Lifelong Learning in Europe

Lifelong Learning in Europe

National Patterns and Challenges

Edited by Ellu Saar, Odd Bjørn Ure and John Holford

Combining qualitative and quantitative methods in a wide-ranging international comparative study, the book explores how far the EUs lifelong learning agenda has been successful and what factors have limited its ability to reshape national adult and lifelong learning systems. The chapters also look at adults’ participation in formal education, what they see as the obstacles to taking part, and the nature of their demand for learning opportunities.

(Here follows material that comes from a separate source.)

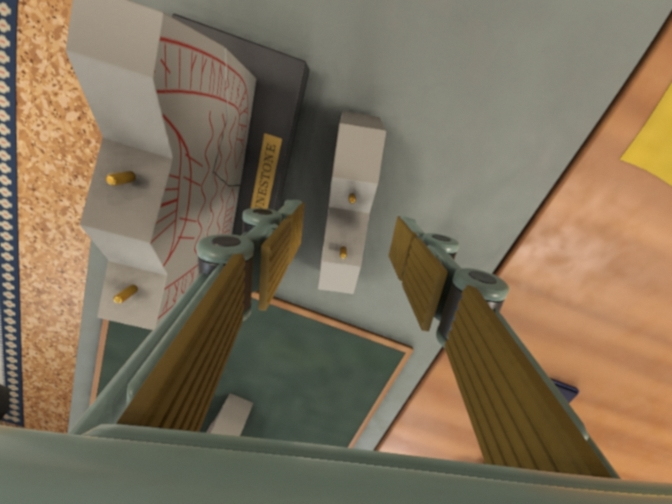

Chapter 1: Lifelong learning: national policies from the European perspective

John Holford and Agata Mleczko

Subjects: education, education policy, teaching and learning, politics and public policy, education policy, social policy and sociology, comparative social policy, education policy

Extract

Two decades ago, an influential article lauded the European Union (EU) as ‘the most successful example of institutionalized international policy co-ordination in the modern world’ (Moravcsik 1993, p. 473). A few years earlier, in 1988, Jacques Delors – then President of the European Commission – had claimed that about 80 per cent of the socio-economic legislation in EU member states stemmed from the EU’s treaties, policies and legislation (Wallace et al. 2005, p. 3). Since then, the EU has grown – from 12 member states and 350 million people, to 27 member states comprising over 500 million people. The hubris which accompanied this growth was of a piece with the so-called ‘end of history’: the collapse of the Communist governments of Central and Eastern Europe and the apparently inexorable onward march of globalized markets. By the time the European Council met at Lisbon in early 2000, the EU’s optimism embraced not only continued expansion, but a new currency (plans for the euro were far advanced), a new constitution, and ‘a new strategic goal . . . to become the most competitive and dynamic knowledge-based economy in the world capable of sustainable economic growth with more and better jobs and greater social cohesion’ by 2010 (CEC 2000).